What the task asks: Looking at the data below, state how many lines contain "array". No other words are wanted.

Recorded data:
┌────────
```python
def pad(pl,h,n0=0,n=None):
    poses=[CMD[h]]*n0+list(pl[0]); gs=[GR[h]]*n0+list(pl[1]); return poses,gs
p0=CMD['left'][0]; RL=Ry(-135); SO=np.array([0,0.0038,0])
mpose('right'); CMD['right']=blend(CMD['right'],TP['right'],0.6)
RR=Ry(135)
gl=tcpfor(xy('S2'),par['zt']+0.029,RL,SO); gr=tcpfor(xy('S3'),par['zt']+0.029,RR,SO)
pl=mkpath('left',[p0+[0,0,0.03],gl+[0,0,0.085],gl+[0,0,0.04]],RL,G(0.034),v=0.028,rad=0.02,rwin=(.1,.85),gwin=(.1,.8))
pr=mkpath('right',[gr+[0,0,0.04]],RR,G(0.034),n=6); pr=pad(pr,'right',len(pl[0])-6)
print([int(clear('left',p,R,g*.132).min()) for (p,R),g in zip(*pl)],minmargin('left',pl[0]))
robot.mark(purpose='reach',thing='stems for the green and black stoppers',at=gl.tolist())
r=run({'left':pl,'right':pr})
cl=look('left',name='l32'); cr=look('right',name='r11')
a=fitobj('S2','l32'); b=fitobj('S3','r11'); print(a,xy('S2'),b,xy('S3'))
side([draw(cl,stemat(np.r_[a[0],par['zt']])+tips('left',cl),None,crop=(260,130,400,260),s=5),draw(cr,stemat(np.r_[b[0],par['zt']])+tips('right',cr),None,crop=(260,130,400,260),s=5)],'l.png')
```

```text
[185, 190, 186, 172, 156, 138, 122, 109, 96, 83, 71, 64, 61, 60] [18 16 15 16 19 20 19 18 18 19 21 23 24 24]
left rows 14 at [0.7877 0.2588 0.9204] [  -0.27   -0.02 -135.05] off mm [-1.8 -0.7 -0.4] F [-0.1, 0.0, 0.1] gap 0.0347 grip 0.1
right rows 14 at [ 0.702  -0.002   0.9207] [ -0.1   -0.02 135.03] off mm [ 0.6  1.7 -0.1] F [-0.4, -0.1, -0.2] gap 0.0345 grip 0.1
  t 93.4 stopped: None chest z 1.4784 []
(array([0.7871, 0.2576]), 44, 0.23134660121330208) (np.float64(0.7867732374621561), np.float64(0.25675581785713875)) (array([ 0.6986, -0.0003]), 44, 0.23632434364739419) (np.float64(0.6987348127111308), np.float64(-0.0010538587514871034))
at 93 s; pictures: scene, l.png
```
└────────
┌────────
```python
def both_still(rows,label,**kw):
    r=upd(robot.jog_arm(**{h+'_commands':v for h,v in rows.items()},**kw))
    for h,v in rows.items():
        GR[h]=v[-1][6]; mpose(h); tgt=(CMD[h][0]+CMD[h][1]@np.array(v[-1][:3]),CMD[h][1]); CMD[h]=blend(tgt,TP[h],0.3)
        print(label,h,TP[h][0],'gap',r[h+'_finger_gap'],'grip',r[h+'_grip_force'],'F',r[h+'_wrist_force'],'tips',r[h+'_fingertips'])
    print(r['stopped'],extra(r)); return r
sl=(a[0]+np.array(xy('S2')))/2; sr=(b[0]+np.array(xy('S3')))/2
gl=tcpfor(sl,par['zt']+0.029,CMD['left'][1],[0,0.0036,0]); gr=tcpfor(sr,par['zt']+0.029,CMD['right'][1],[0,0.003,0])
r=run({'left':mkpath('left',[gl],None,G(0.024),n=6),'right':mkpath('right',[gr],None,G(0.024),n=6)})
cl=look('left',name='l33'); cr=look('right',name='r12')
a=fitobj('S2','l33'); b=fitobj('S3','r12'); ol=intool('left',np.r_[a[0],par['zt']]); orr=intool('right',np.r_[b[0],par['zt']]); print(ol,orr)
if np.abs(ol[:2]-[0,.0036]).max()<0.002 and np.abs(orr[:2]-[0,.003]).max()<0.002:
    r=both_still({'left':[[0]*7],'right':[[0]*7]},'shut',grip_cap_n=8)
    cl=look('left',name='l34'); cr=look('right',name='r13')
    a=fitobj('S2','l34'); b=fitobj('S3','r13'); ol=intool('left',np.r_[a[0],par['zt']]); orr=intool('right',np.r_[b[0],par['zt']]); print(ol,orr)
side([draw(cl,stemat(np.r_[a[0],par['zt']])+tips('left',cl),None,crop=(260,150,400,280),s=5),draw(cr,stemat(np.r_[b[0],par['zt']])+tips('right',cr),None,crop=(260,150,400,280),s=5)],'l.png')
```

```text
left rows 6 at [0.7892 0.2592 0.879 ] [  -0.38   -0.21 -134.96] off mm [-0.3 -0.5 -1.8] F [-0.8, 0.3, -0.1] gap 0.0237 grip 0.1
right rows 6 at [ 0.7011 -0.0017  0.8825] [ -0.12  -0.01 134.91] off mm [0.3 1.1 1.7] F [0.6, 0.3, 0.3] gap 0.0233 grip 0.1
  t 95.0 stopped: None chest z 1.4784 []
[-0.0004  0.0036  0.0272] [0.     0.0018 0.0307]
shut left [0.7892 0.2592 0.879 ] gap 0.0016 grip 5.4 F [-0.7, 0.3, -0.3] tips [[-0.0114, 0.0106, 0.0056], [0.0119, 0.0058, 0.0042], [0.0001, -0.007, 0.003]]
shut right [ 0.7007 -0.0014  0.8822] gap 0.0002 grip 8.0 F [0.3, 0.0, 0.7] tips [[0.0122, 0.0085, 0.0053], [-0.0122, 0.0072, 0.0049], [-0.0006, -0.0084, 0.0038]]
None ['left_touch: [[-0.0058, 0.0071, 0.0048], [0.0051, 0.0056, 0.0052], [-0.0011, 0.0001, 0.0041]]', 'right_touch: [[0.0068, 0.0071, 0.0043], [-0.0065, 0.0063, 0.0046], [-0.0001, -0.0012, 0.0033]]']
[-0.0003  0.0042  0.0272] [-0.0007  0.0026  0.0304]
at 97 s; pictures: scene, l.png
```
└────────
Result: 4